DRM may suck, but avoiding it is no panacea to piracy

As a fellow-traveller of the copyleftists, this is the sort of story I’d rather not be reading. But it’s an important one, because it underlines the problem that all the optimistic rhetoric in the world can’t sweep under the carpet: the point-and-click adventure game Machinarium was released without DRM, and despite (or perhaps because of) great reviews, suffered from an estimated 90% piracy rate. The developers are now having a “pirate amnesty” where they invite people with pirated copies to cough up $5 – a quarter of the original asking price – to legitimise their installation.

So much for the myth (albeit rarely stated directly) that DRM-free games are less likely to be pirated because they give the players their oft-demanded flexibilities of installation and migration; disappointing, perhaps, but hardly surprising.

However, it’s worth bearing in mind that the piracy rate would probably have been similar even if DRM had been baked in to Machinarium. So what’s the way out of this bind? My guess (and it is a guess) would be a lower price point – maybe if the asking price had been $5 from the outset, more people would have coughed up in the first place. The counterargument to that usually goes along the lines of “but that won’t cover the overheads of making the game!”; the counter-counter-response is “well, charging $20 obviously hasn’t achieved that either”. Quod erat demonstrandum.

Then there’s the MMO/metaverse model: charge very little or nothing for software and access, and make your rake-off through in-game items.
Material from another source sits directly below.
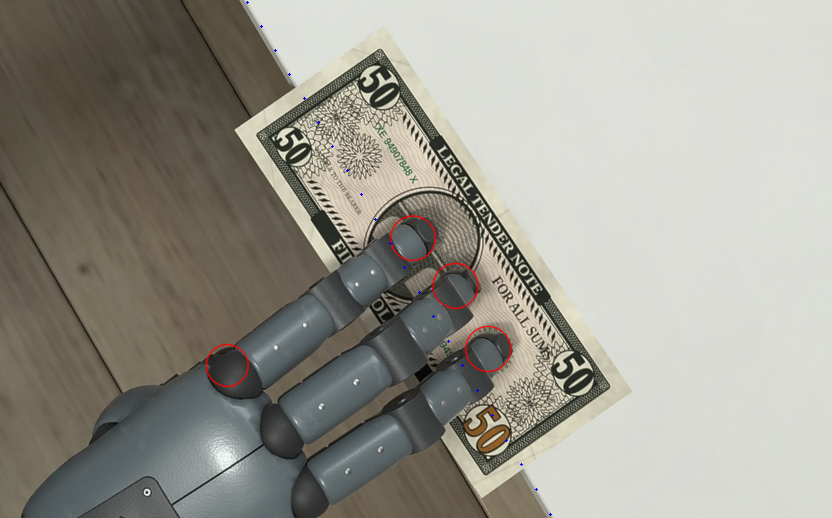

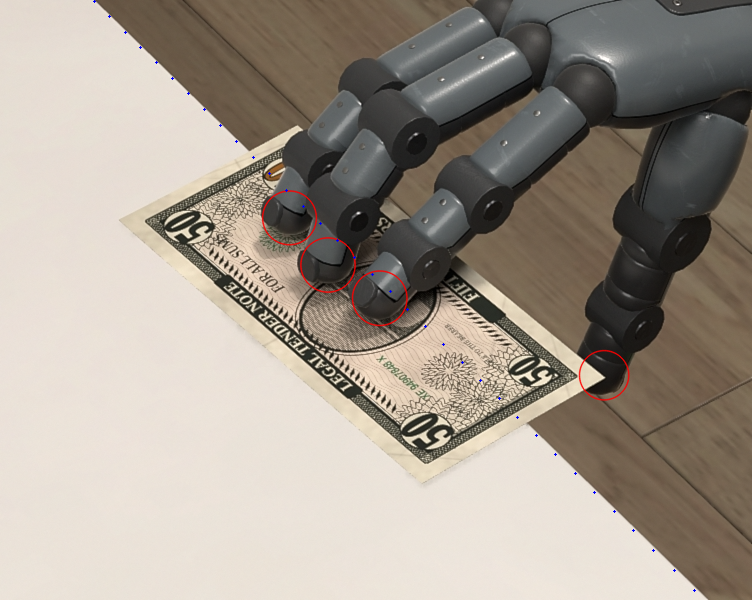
We know this one works, because if it didn’t there’d be no goldfarming outfits in developing nations… but how to adapt it to single-player gaming experiences? Or maybe you have to look at sponsorships, in-game advertising and product placements… none of which sound particularly appealing, but would probably become accepted by players pretty quickly once there were no other options…

… and given the way things are going, that might not be too distant a day. What this story makes clear is that DRM is a blind alleyway: whether you include it or not, you’ll still have your work pirated. The web burgeons with suggested alternative business models for computer games, but to my knowledge no one has yet made one of them really stick.
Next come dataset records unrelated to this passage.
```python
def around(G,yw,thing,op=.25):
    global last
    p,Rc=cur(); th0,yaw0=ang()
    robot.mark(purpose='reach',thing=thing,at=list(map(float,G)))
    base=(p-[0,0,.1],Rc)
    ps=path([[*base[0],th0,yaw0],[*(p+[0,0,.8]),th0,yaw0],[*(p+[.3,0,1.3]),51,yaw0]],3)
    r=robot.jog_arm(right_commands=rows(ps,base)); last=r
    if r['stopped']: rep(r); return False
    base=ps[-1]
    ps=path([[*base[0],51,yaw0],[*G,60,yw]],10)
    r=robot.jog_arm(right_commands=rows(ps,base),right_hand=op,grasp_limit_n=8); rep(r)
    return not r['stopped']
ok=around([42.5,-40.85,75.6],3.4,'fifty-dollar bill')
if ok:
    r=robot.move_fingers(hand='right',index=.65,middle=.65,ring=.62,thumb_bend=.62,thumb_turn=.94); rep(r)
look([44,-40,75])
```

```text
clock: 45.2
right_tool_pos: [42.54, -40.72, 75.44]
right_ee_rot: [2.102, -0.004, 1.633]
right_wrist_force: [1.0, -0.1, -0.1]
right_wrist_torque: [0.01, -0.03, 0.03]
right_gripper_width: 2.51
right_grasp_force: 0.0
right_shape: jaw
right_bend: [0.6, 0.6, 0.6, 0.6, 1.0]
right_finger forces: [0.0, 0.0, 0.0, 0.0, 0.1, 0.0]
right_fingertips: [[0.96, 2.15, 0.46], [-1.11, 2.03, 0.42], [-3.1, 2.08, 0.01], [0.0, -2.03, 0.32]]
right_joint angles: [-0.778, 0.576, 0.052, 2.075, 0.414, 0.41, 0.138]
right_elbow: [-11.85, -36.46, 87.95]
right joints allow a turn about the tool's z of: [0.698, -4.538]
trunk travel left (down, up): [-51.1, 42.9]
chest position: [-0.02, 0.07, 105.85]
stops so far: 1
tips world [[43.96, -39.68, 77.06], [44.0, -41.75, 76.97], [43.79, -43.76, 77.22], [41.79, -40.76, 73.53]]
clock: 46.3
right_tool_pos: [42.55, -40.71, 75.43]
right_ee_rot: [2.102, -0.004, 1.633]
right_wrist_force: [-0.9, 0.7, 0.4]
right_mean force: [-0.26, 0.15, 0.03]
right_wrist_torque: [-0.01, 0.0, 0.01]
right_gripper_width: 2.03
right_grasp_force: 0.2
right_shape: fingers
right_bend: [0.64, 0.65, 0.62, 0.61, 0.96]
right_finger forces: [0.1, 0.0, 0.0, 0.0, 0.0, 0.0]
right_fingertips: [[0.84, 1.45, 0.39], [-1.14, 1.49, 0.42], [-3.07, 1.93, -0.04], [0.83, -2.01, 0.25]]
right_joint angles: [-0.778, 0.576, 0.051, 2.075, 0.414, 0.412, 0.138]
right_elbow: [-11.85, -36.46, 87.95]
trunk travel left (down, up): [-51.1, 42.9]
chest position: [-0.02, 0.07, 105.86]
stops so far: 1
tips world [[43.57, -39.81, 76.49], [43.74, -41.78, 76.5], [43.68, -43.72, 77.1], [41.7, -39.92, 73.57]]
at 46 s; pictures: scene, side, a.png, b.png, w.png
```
Shock: re-engineering science fiction, socially, as an RPG?

Damien G Walter has discovered something that sounds very interesting indeed: Shock, a ‘social science fiction’ roleplaying game. Go to the linked site for the full low-down, but for now, Walter explains:

Shock is a framework that has its players improvise science fiction scenarios based on the interactions and conflicts of certain Issues (slavery, imperialism etc etc) and Shocks (replicants, mind transfer) and Minutia. Or in other words, the gamut of tropes drawn from more than a century of science fiction.

[…]

As i read the handbook Shock is making me think some things. It is making me think that science fiction is powered by a small number of essential processes, and Shock does a good job of pinpointing what they are. It also makes me think that if we can accurately describe the meta framework of science fiction this way, then the task for science fiction writers is not to keep filling that framework with more stuff, but to start reengineering the framework itself. Don’t keep churning the same old products out of the factory. Don’t even build a new factory. Conceptualise a whole new manufacturing process and see what it produces.
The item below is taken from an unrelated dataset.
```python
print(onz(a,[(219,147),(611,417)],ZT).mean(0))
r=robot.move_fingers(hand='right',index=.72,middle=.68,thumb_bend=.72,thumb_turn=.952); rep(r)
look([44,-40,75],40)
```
Further unpacking of that last paragraph occurs here:

when we talk about innovation and experimentation, and about moving the SF genre forward, what we tend to mean is inventing new Shocks and exploring new Issues, or using old Shocks to explore new Issues or vice versa. So in Metropolis the Robot shock is used to explore the dehumanising process of industrialisation. A few decades later Philip K Dick uses the same shock to explore human empathy. Or Vernor Vinge describes the Singularity and introduces a brand new shock which a host of other writers then adapt to different uses. And in such ways does the genre advance.

Definite echoes of Superstruct, there… not to mention a new way (or at least a new old way) of thinking about tropes and premises and characters in the context of the genre. Anyone in the audience know anything more about this game?